Flutter Prices $2.2 Billion in Debt

  • FanDuel parent will use proceeds to repay funds used for the acquisition of Snaitech, among other purposes
  • Issue denominated in dollars, euros, and pounds
  • Rated ‘BBB’ by Fitch

Flutter Entertainment (NYSE: FLUT) priced more than $2.2 billion in debt, which will be sold in three tranches denominated in dollars, euros, and British pounds. All of the senior secured notes mature in 2031.

The FanDuel parent is selling $1 billion worth of 5.875% senior secured notes, €550 million ($621.5 million) in 4% bonds, and £450 million (nearly $604 million) of 6.125% debt. Flutter also said it priced a $500 million dollar-denominated term loan B facility. Proceeds from that credit facility and the debt sales will be used in part to repay borrowings used for the acquisition of Italian gaming operator Snaitech, which operates more than 49,000 gaming and lottery devices in that country.

That transaction, which was completed on April 30, lifts Flutter’s online gaming market share in Italy to approximately 30% when combined with the operator’s existing Italian operations.

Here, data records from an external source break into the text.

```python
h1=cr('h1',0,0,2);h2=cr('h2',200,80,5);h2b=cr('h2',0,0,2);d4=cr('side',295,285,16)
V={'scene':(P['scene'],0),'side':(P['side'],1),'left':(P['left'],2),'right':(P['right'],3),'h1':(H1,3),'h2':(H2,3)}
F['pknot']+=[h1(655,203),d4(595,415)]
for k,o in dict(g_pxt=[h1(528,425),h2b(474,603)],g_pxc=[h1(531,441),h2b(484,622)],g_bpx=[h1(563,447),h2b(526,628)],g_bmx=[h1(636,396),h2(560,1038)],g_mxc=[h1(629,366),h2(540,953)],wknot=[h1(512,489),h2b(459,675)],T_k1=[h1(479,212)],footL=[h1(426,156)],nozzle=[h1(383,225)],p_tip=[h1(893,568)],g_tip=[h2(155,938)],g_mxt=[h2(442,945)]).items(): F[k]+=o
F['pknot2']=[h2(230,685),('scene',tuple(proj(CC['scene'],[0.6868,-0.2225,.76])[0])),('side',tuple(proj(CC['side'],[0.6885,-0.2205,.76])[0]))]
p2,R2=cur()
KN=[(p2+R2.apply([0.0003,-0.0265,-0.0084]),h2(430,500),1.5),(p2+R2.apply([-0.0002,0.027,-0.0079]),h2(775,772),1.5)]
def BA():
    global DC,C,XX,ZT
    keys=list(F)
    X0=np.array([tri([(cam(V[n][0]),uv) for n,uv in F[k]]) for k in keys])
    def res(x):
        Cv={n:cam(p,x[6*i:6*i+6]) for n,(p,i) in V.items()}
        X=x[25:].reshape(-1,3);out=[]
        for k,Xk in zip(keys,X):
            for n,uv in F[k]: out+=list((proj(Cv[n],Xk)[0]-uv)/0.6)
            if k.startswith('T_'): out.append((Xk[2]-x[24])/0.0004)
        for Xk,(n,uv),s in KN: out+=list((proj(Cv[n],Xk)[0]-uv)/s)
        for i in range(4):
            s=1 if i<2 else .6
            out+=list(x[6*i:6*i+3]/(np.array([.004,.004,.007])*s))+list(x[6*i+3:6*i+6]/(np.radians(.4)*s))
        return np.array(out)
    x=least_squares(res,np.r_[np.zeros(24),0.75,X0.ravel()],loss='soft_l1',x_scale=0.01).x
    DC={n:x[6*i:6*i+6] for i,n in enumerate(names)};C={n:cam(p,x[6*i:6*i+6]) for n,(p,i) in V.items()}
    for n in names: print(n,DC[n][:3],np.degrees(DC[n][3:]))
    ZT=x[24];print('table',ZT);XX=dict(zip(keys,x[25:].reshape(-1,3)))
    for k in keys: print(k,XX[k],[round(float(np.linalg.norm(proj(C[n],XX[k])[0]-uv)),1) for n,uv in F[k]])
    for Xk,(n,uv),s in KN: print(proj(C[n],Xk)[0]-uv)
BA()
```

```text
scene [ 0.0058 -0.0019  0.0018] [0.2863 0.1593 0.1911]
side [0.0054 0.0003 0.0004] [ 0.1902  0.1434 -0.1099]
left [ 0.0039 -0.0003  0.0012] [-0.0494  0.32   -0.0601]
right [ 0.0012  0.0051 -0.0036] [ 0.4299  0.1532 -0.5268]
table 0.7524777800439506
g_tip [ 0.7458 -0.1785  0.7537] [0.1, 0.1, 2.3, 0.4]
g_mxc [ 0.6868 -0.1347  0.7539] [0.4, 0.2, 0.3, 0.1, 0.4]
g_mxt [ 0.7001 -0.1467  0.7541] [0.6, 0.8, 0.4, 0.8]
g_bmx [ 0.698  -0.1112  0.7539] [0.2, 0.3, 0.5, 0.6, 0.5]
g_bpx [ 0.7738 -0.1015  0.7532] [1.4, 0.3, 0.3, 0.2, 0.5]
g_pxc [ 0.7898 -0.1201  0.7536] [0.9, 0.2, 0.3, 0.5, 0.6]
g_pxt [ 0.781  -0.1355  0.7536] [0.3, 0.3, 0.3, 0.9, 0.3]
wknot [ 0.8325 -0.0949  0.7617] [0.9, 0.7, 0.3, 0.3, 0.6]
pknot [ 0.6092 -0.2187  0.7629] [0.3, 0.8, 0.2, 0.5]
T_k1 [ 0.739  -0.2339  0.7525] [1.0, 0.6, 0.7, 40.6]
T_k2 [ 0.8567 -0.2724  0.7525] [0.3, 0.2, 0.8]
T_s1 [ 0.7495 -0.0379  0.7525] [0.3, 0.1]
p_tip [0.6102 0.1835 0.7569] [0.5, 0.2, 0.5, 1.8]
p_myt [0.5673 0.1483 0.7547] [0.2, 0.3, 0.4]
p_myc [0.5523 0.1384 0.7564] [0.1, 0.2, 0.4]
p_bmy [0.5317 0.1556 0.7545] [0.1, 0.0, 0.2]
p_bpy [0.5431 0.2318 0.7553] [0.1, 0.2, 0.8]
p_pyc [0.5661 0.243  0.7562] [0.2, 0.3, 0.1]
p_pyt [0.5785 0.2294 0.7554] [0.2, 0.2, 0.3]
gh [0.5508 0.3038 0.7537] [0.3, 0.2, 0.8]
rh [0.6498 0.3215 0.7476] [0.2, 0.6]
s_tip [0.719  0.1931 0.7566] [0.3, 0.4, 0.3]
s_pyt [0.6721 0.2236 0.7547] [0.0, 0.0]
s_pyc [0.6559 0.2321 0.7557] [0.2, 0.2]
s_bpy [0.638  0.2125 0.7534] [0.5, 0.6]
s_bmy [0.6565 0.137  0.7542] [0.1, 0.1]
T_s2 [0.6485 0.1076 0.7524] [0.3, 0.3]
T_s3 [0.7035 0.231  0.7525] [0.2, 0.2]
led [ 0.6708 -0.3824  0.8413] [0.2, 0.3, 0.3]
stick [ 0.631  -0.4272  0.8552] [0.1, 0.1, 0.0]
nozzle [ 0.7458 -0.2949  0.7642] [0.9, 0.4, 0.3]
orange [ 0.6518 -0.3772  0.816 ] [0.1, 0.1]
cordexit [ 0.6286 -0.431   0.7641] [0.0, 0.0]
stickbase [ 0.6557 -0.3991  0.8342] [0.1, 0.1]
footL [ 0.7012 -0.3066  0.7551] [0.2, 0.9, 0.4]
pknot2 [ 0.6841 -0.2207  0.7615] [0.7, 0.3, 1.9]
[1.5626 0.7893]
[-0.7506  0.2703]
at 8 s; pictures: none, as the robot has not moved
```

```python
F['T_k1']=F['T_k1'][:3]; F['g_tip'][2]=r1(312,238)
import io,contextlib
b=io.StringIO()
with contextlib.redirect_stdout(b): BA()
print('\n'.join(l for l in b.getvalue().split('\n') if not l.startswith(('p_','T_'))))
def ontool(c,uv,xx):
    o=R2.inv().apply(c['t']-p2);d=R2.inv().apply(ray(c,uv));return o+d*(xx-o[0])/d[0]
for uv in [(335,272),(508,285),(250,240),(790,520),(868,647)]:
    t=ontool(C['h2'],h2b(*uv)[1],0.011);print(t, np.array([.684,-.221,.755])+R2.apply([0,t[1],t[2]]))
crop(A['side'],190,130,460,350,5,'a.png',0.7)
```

Italy is continental Europe’s largest gaming market, but there’s ample room for internet growth there.

“Online penetration remains low, at 21% of market GGR in 2023, compared to more mature markets like the UK and Australia where rates exceed 60%,” according to Flutter. “Greater digital adoption is expected to drive online market growth at a compound rate of approximately 10% over the next three years.”

lutter Bond Sales Carries IG Rating

Flutter’s broader credit rating at Fitch Ratings is “BBB-“, or one notch above junk territory, but research firm graded the new bond sale “BBB,” citing growth fueled by the acquisitions of Snaitech and NSX, which bolsters the buyer’s footprint in Brazil.

We anticipate revenue to rise by a 12% compound annual growth rate (CAGR) to 2027, fuelled by the additions of Snaitech and NSX in 2025 and acceleration of organic growth as the company reduces concentration on mature markets (such as the UK and the EU) and segments, including retail,” notes Fitch. “Strong growth will continue to be supported by US business expansion, but we assume that it will gradually slow to mid-single digit growth from double digits.”

The research firm also praised Flutter for the $5 billion buyback plan it announced last September — the operator’s first return of capital to shareholder in five years. Flutter is aiming to repurchase $2 billion worth of its shares this year. Fitch also forecast a noticeable increase in Flutter’s 2025 earnings before interest, taxes, depreciation, amortization, and restructuring or rent costs (EBITDAR).

“We forecast Flutter’s EBITDAR margin will grow to 20% in 2027 from 16.5% in 2024, due to material improvements in profitability at US business as it reaches sufficient scale,” adds the ratings agency.

Flutter Well-Positioned Relative to Peers

FanDuel is the largest online sportsbook operator in the US and one of the leaders in this country’s internet casino market. Combine FanDuel with Flutter’s international exposure and some analysts view it as a more compelling investment story than rivals.

For example, Entain, which owns half of BetMGM, is facing regulatory scrutiny, while DraftKings (NASDAQ: DKNG) lacks the international depth possessed by Flutter.

“(Flutter) is larger than Entain plc (BB/Stable) and DraftKings Inc. (BB+/Stable) in absolute EBITDAR and has a stronger presence in the US as well as greater product diversification than both peers, with higher exposure to lottery and other forms of gaming,” concludes Fitch.